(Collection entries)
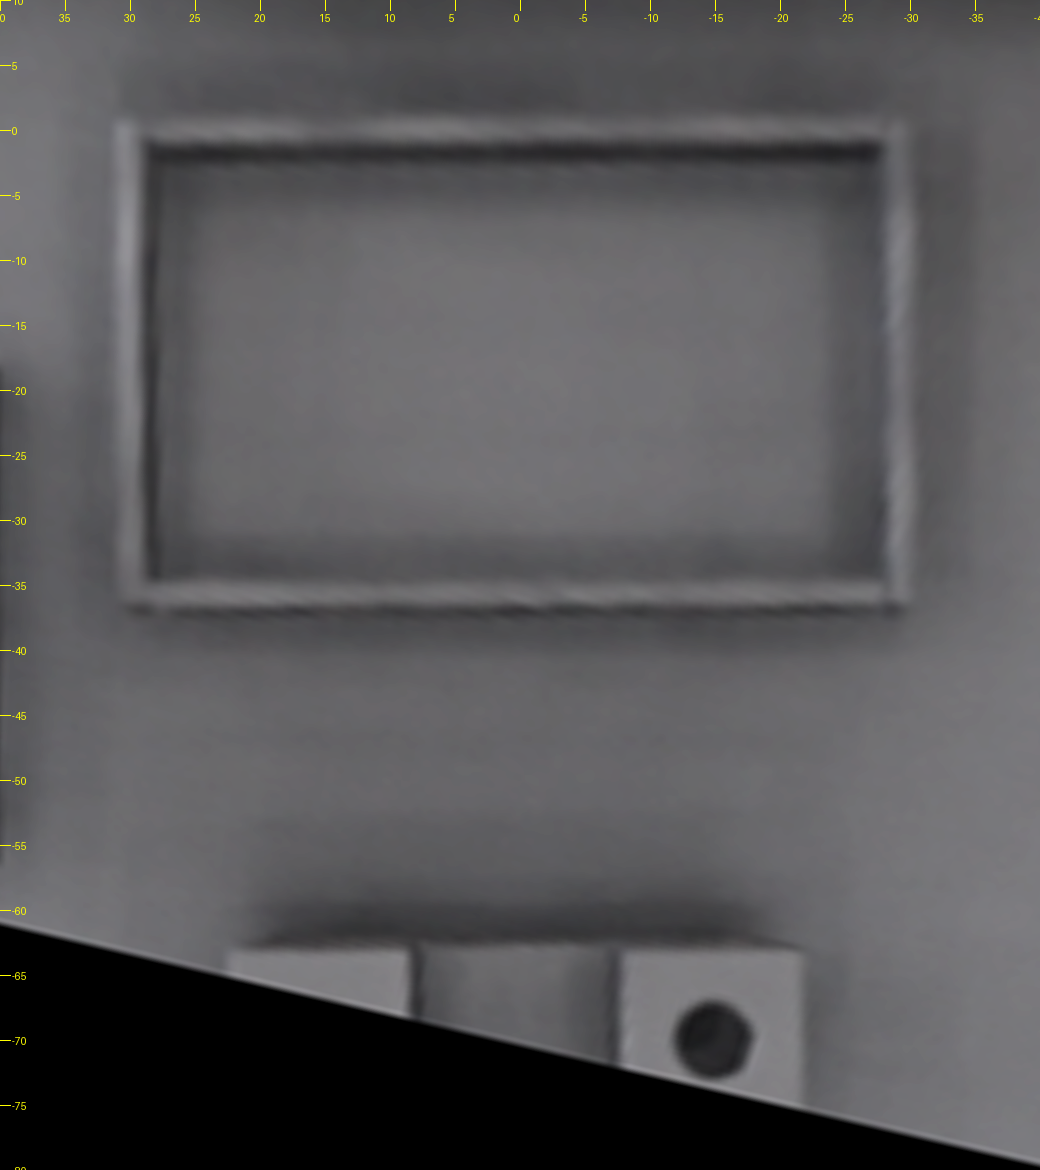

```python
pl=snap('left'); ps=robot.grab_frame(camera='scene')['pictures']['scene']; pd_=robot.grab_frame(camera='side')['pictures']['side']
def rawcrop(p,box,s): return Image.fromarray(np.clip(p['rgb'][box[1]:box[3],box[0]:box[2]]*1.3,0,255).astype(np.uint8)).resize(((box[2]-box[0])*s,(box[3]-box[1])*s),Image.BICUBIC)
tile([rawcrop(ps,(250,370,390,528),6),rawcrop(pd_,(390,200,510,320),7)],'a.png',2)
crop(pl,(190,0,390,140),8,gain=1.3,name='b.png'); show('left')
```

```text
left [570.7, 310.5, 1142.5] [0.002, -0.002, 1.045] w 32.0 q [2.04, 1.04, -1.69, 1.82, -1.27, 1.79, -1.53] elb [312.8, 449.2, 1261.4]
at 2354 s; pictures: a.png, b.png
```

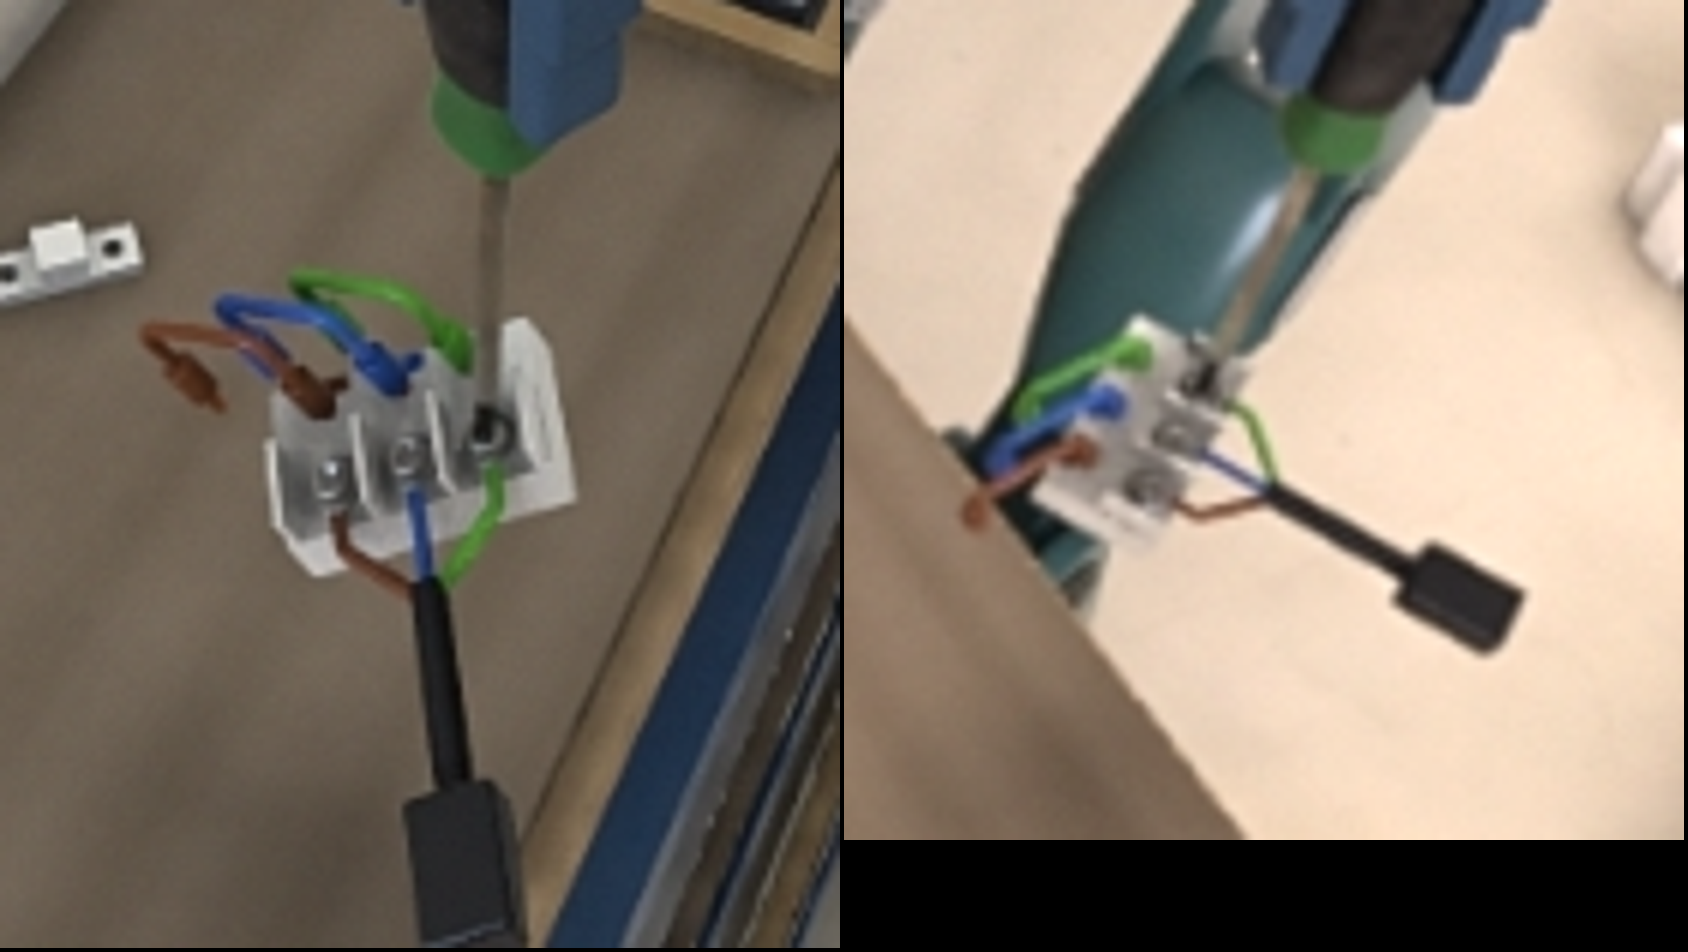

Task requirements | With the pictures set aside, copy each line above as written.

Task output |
```python
pl=snap('left'); ps=robot.grab_frame(camera='scene')['pictures']['scene']; pd_=robot.grab_frame(camera='side')['pictures']['side']
def rawcrop(p,box,s): return Image.fromarray(np.clip(p['rgb'][box[1]:box[3],box[0]:box[2]]*1.3,0,255).astype(np.uint8)).resize(((box[2]-box[0])*s,(box[3]-box[1])*s),Image.BICUBIC)
tile([rawcrop(ps,(250,370,390,528),6),rawcrop(pd_,(390,200,510,320),7)],'a.png',2)
crop(pl,(190,0,390,140),8,gain=1.3,name='b.png'); show('left')
```

```text
left [570.7, 310.5, 1142.5] [0.002, -0.002, 1.045] w 32.0 q [2.04, 1.04, -1.69, 1.82, -1.27, 1.79, -1.53] elb [312.8, 449.2, 1261.4]
at 2354 s; pictures: a.png, b.png
```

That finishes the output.